French Prime Minister Aristide Briand tells reporters that the German offer is just one more sign of German bad faith. He says that in occupying the Ruhr, “We are going to do the German people a favor in helping them to get rid of those men who paraded themselves at Potsdam the other day, those men who learned nothing from the war, to whom defeat gave no lessons.” He’s referring to the kaiserin’s funeral, after which an American couple were beaten up by a crowd that thought they were French. Briand says Germany “has neither good faith nor good will and she plans revenge in her heart.” Note that he’s referring to “Germany” as a whole here.
Lloyd George calls the German offer “thoroughly unsatisfactory.”
A jury in Deming, New Mexico rather quickly decides to acquit 16 Mexicans for the 1916 raid by Pancho Villa’s troops on Columbus, New Mexico.
The British execute 4 more Irish nationalists in Cork after a military trial.

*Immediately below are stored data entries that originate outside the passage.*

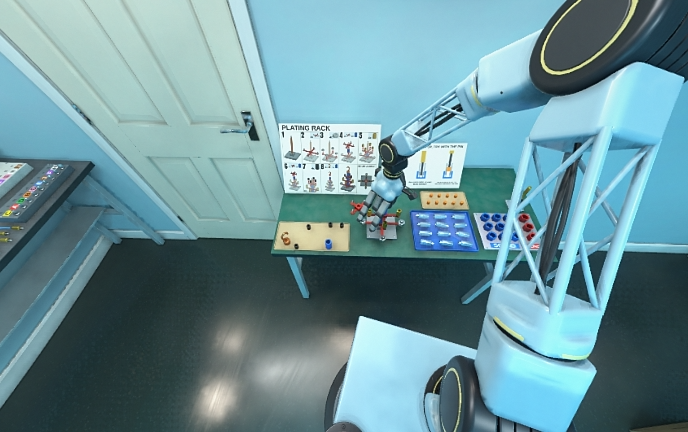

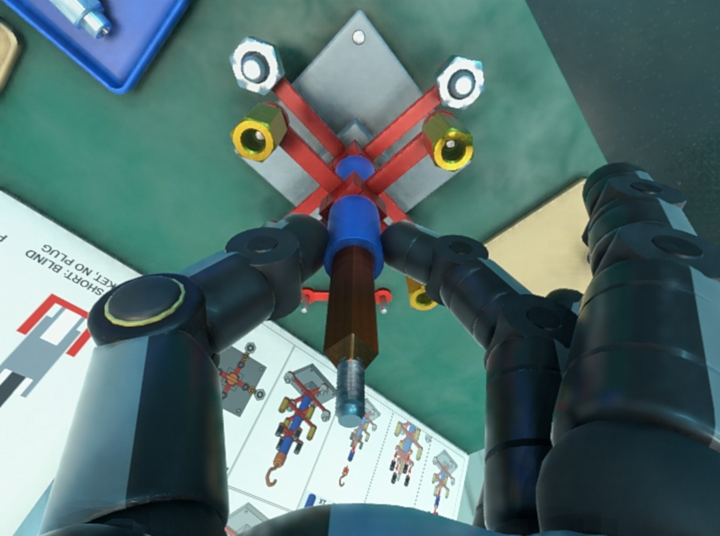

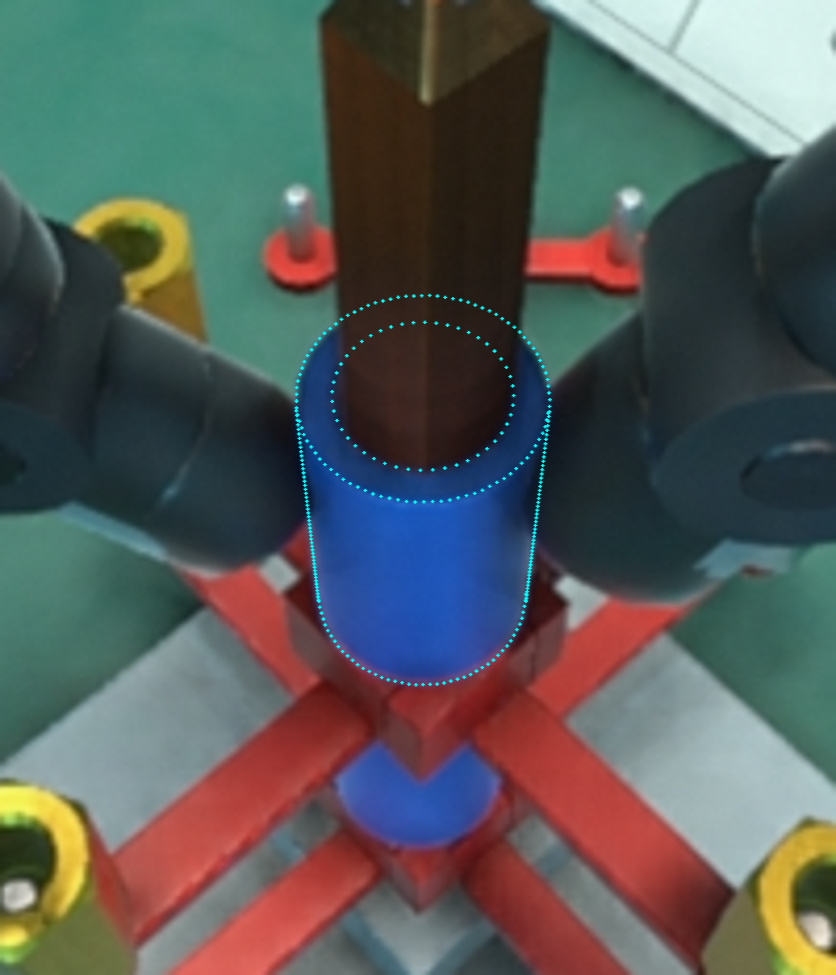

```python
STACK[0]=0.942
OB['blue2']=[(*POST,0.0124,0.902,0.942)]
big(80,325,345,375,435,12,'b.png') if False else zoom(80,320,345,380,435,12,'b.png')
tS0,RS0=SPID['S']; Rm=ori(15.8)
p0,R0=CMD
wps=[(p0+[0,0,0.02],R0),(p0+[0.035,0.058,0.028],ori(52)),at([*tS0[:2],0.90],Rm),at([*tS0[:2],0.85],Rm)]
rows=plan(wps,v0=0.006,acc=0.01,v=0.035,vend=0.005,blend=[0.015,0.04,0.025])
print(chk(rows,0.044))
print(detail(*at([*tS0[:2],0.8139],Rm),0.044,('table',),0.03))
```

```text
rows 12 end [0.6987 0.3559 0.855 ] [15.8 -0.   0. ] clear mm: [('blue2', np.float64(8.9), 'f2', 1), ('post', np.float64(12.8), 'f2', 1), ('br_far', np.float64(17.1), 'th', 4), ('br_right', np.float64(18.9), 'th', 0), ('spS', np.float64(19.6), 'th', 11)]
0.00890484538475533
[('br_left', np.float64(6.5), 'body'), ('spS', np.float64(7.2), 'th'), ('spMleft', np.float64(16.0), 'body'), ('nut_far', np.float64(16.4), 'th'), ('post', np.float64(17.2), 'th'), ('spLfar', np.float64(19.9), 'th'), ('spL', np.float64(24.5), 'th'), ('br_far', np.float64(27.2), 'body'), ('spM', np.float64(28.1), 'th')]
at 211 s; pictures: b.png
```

Chief Secretary for Ireland Sir Hamar Greenwood tells Parliament that the IRA are murderers who are targeting Protestants.
So far two cases have been tried under NY’s new dry law, and both ended in acquittals. Just getting a jury has proved troublesome: in the case of a bartender, 57 prospective jurors said they were against enforcing the law. The grand jury has been dismissing cases of people arrested for possession of a hip flask.

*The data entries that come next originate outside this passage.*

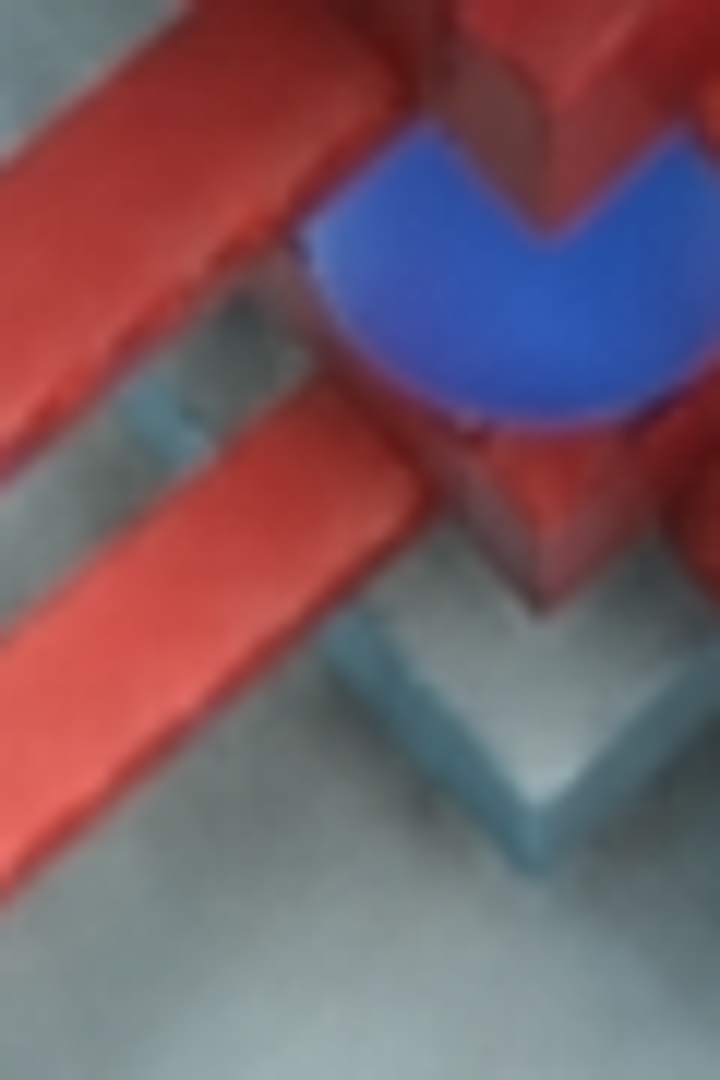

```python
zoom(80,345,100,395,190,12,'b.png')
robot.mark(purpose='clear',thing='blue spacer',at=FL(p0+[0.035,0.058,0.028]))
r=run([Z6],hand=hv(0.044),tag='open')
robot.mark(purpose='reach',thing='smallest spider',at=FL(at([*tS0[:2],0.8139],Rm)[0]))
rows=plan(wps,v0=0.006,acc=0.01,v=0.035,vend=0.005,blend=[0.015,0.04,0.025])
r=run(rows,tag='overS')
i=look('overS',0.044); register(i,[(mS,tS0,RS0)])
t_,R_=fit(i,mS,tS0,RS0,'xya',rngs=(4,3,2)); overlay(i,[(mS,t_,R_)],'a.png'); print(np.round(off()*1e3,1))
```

The Daily Chronicle (London) reviews the language of Harding’s address to Congress, sneering at phrases like “illy prepared for war’s aftermath,” “ready... to approximate disarmament,” “fritters energies,” and his coinage (which is not actually his coinage) of “hospitalization.” They’re still shuddering at “normalcy.”
Madrid police put up posters threatening punishment for men who accost women in the streets.